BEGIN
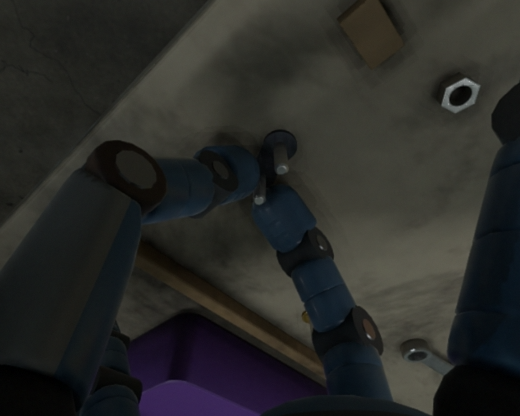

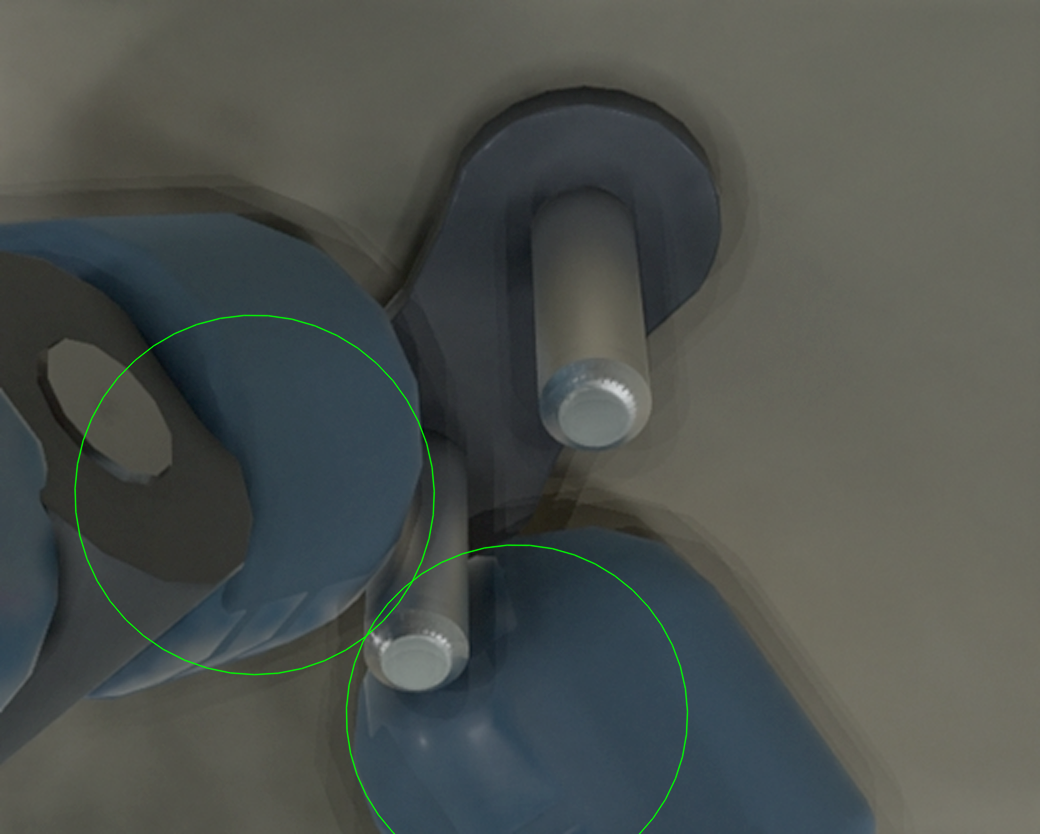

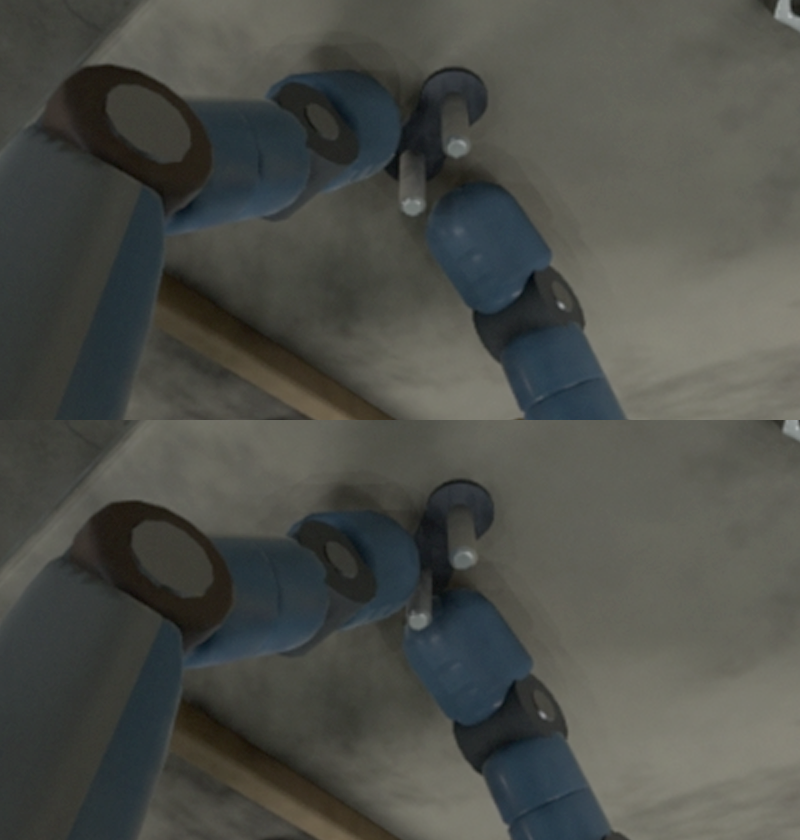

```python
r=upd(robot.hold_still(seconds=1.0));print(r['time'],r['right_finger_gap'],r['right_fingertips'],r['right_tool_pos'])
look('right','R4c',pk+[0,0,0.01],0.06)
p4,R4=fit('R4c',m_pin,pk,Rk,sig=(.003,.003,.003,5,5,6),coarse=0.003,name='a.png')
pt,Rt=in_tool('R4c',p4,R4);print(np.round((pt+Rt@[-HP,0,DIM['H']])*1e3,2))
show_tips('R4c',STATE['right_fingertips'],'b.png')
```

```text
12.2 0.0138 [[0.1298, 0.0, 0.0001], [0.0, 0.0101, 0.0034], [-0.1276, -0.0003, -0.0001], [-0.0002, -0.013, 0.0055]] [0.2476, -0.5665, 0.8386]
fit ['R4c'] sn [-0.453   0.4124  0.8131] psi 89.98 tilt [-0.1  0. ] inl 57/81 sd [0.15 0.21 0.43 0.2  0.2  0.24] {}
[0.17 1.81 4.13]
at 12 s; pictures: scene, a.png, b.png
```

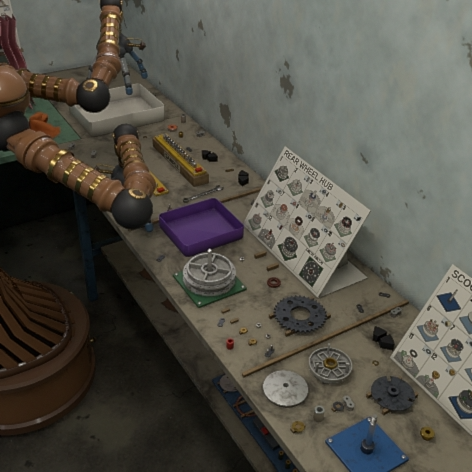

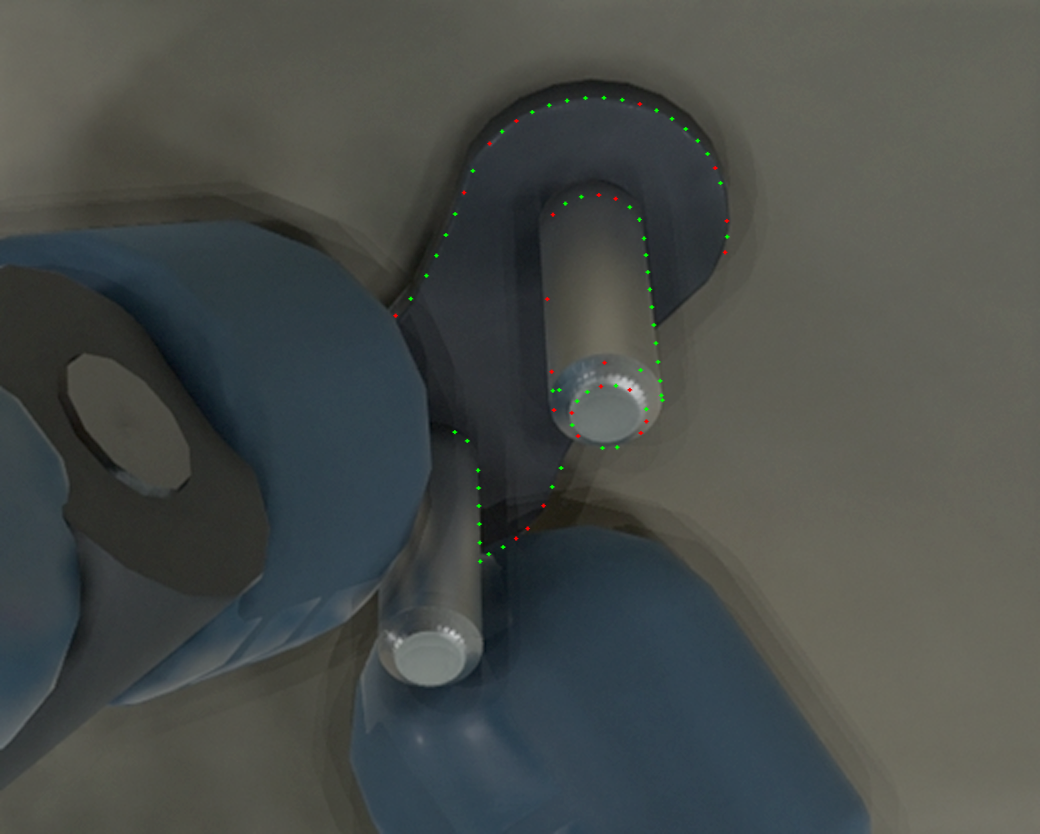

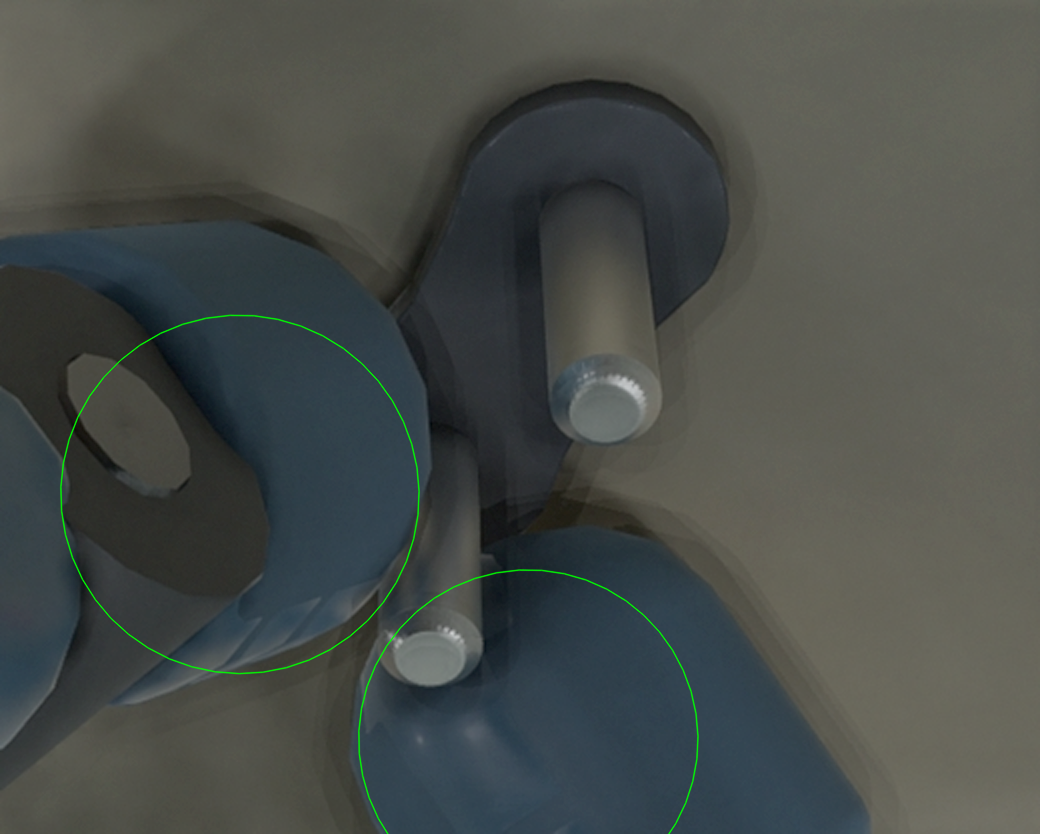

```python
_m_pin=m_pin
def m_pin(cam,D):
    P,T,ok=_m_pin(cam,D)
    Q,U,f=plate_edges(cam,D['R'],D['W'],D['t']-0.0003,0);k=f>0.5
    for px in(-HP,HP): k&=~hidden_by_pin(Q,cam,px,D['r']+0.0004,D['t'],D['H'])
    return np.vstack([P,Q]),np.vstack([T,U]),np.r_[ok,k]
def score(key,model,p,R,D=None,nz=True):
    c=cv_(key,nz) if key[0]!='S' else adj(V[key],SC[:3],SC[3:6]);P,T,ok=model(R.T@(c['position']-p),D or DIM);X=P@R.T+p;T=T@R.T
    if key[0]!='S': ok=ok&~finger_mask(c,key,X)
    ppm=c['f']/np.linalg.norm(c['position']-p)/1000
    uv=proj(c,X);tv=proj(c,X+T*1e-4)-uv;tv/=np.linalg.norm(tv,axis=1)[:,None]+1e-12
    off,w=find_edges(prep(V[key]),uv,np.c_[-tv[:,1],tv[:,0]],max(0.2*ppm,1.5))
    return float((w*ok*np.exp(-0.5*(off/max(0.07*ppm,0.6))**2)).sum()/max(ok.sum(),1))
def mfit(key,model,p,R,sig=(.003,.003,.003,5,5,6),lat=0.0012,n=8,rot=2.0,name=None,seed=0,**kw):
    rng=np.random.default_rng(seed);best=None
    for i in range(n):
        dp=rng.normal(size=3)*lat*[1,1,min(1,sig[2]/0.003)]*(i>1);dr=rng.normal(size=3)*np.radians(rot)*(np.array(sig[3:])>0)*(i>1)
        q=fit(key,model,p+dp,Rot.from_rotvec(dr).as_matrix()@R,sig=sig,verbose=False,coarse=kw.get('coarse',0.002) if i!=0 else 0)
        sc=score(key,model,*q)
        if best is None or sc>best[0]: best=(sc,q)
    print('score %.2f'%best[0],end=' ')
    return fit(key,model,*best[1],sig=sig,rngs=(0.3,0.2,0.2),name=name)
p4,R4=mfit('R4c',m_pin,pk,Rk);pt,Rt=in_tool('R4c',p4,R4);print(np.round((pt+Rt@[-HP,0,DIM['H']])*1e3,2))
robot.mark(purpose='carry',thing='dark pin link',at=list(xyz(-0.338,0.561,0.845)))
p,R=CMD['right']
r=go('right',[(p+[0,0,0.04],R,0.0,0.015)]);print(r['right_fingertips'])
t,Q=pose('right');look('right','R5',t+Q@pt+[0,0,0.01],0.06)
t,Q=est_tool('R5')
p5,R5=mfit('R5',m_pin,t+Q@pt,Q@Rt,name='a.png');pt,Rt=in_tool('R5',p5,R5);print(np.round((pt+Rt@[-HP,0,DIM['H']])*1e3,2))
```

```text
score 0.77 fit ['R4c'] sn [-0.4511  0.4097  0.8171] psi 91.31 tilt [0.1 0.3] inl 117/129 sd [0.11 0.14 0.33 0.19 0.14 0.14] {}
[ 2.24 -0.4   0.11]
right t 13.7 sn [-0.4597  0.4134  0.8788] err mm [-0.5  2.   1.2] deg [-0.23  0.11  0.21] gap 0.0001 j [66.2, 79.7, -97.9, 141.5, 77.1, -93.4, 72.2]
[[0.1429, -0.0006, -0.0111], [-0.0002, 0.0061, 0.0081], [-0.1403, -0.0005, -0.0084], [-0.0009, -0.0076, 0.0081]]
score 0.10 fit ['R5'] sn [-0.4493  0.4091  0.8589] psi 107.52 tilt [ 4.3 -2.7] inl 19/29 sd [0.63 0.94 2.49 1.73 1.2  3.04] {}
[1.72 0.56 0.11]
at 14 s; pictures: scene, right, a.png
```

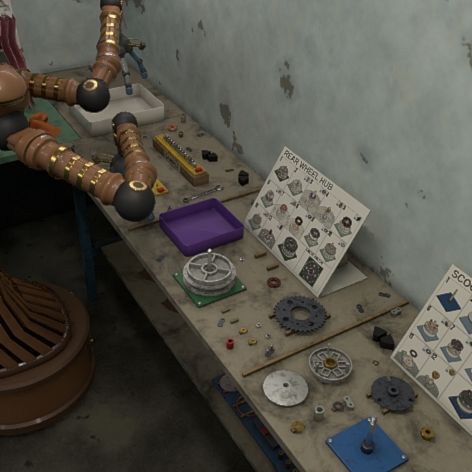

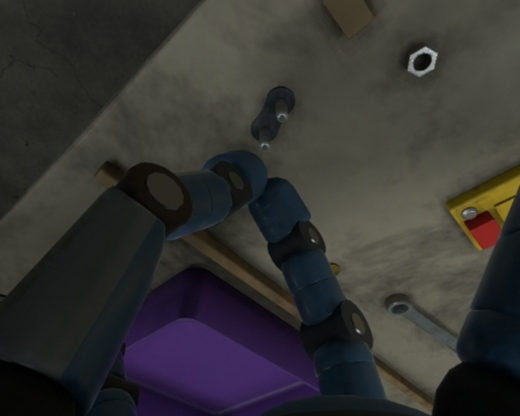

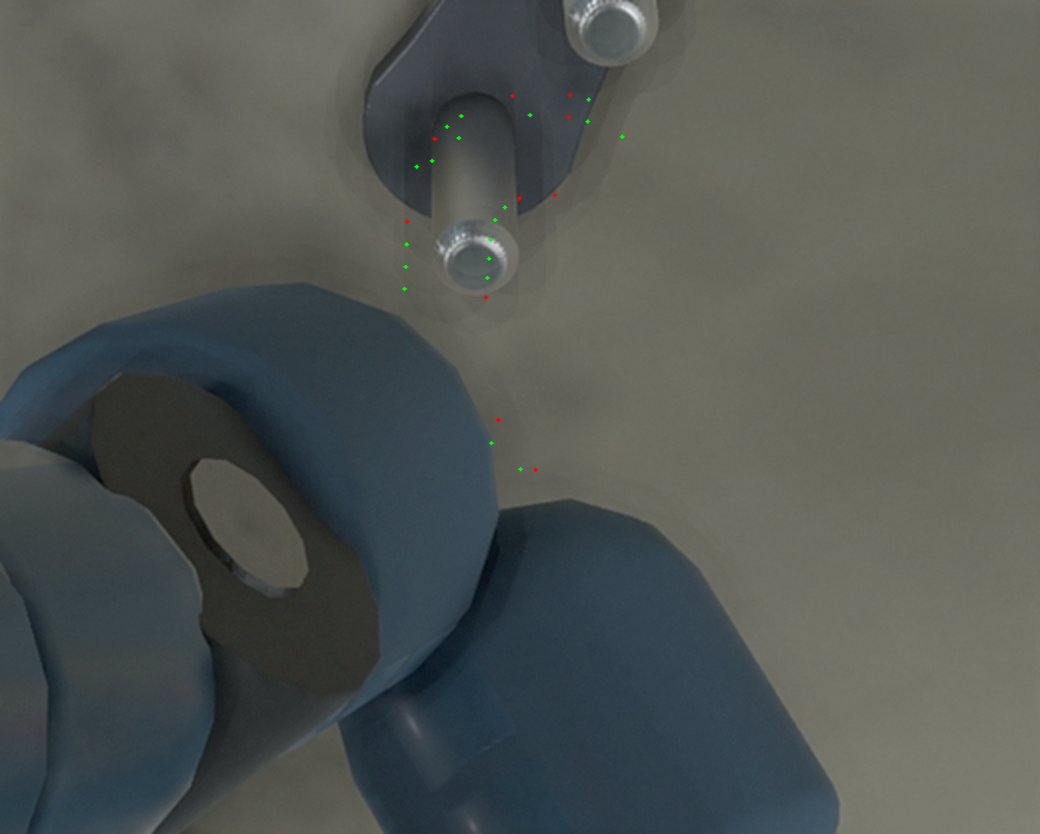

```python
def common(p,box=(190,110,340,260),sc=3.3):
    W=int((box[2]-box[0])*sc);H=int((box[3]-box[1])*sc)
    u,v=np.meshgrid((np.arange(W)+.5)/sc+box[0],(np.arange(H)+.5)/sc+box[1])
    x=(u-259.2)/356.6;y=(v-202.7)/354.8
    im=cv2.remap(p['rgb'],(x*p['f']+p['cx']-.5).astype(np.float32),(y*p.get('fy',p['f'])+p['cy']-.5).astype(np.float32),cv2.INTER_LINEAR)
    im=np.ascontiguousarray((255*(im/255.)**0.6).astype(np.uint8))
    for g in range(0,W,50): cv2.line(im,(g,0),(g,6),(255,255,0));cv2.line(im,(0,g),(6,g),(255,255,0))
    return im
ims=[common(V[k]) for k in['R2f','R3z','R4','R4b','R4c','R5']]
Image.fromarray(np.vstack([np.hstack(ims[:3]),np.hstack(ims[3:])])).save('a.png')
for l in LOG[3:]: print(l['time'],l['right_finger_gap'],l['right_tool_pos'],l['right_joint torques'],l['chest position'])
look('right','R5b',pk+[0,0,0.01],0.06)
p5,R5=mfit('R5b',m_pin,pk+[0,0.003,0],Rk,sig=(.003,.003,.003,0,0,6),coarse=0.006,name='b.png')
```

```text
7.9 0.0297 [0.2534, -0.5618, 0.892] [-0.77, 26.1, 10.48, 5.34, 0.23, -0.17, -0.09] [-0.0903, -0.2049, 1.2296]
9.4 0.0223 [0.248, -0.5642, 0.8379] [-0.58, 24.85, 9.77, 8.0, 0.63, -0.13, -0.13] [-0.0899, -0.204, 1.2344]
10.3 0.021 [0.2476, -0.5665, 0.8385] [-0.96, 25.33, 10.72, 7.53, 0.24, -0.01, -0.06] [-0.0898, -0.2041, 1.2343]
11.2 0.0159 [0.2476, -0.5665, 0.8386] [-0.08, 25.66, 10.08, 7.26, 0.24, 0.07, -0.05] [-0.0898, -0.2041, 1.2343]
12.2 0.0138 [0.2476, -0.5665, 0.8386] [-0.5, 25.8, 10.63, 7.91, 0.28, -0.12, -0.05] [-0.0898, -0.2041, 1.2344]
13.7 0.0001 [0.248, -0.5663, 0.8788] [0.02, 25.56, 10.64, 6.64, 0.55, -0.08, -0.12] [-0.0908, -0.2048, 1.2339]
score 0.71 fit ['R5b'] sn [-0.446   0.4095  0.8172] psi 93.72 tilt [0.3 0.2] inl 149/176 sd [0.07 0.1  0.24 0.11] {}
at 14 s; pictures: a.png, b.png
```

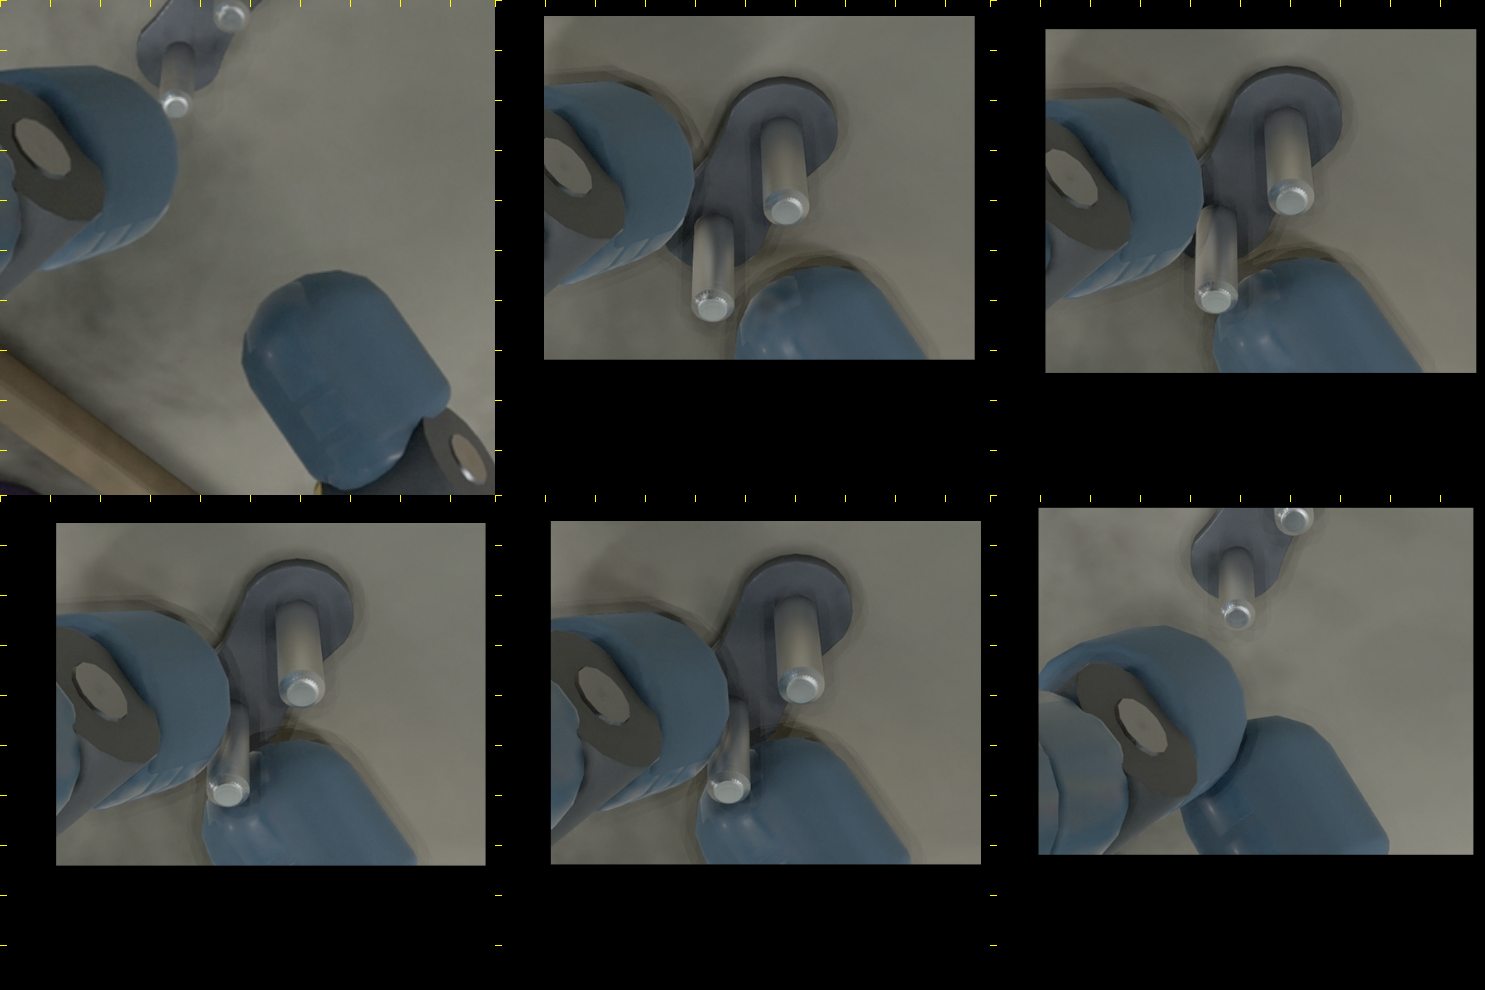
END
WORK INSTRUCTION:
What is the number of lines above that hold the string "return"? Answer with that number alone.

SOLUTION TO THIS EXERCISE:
4